The right platform for you depends on your business size, technical resources, selling model (B2B vs. B2C), and how you plan to grow. No single platform is universally "the best."

Your Next Steps for Evaluating BigCommerce

BigCommerce is a full-featured, cloud-hosted eCommerce platform that gives business owners a solid foundation for selling online. With built-in multichannel selling, zero transaction fees, strong SEO tools, and options for both B2C and B2B, it's a platform that can grow with your business through multiple stages.

That said, your eCommerce platform is only one part of the picture. As your store grows, the real challenge won't be selling products online. It'll be keeping your inventory accurate, your accounting clean, your orders flowing, and your team working efficiently. Those are the operational challenges that determine whether your growth is sustainable or chaotic.

If you're evaluating BigCommerce and want to understand how other businesses feel about it, check out our review compilation: BigCommerce Reviews From Users and Industry Experts. Knowing what others in your position have experienced with the tool will help you make a more confident, future-proof decision.

At Stellar One, we've helped dozens of eCommerce businesses connect BigCommerce to Acumatica's cloud ERP platform, giving them real-time visibility into inventory, orders, and financials from a single place.

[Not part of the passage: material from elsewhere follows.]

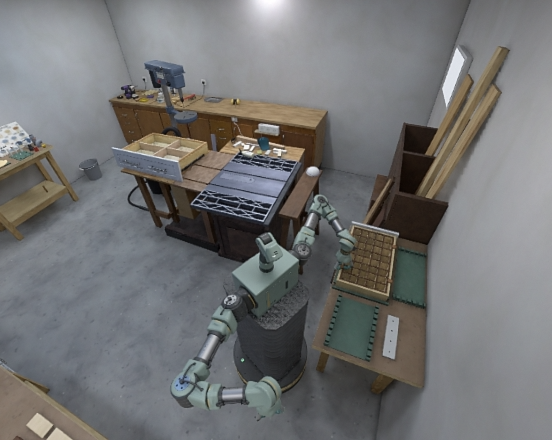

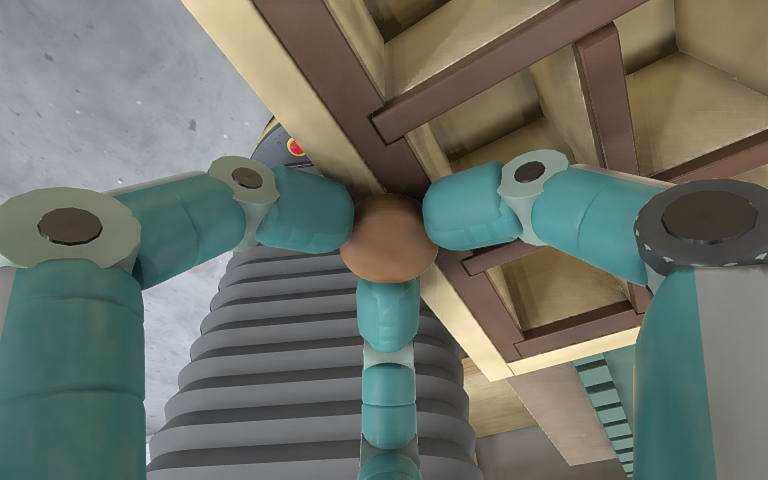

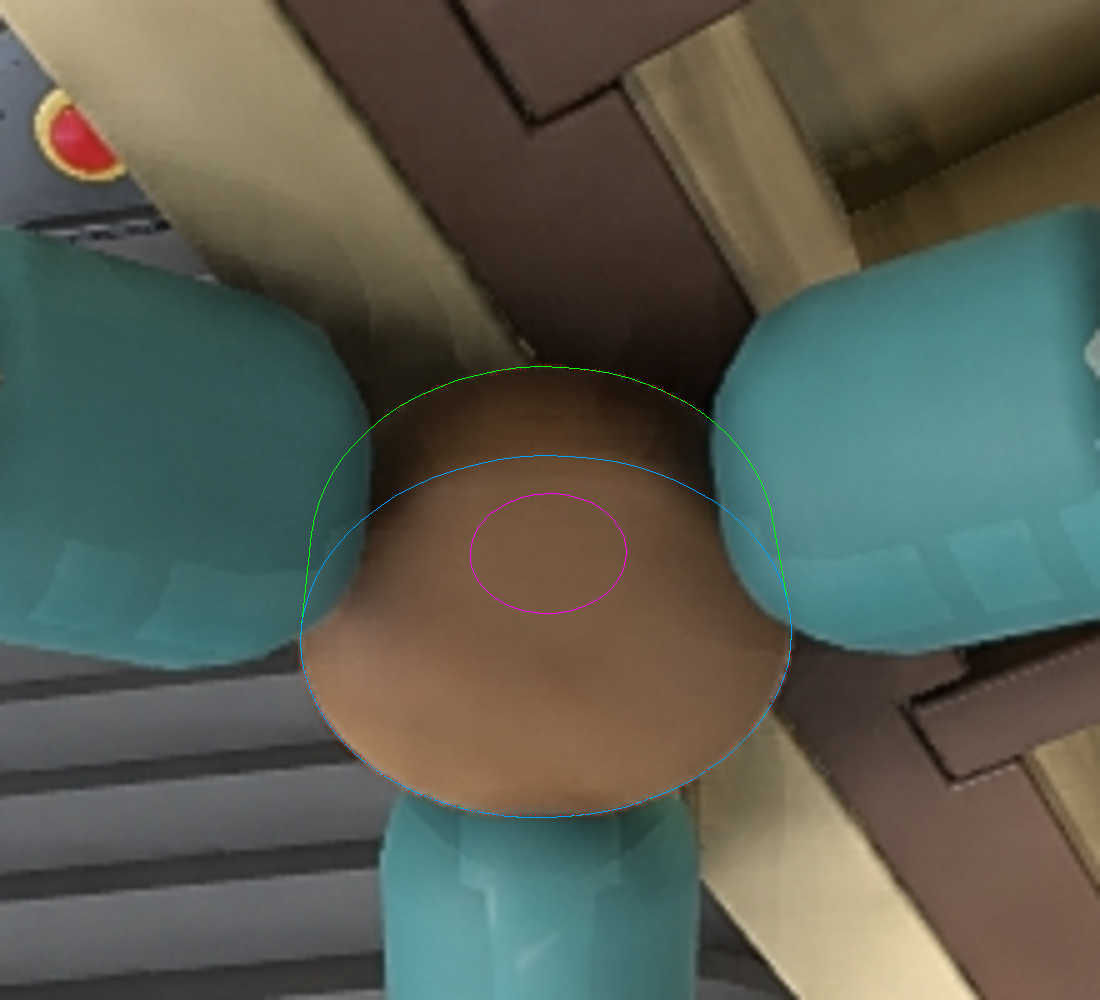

If you're curious about what that looks like for your business, try our Free Deployment below to see Acumatica working with your own data before you commit. No cost, no obligation.

 


 

Is BigCommerce good for small businesses?

Yes. BigCommerce's Standard plan starts at $39 per month and includes unlimited products, staff accounts, and bandwidth. It's a solid starting point for small businesses. However, keep in mind that as your annual sales grow, BigCommerce will automatically move you to a higher-priced plan, so factor that into your long-term budgeting.

Does BigCommerce charge transaction fees?

No. BigCommerce does not charge transaction fees on any of its plans. You'll still pay standard credit card processing fees through your chosen payment gateway, but BigCommerce itself will take no additional cut of your sales. This is one of the platform's most notable advantages compared to competitors like Shopify.

Can BigCommerce integrate with ERP software?

Yes. BigCommerce offers native integrations with select ERP platforms, including Acumatica. A native ERP integration will connect your online store to your back-office operations, automatically syncing orders, inventory, customer data, and financials. This syncing will become increasingly important as your business scales and manual processes can no longer keep up.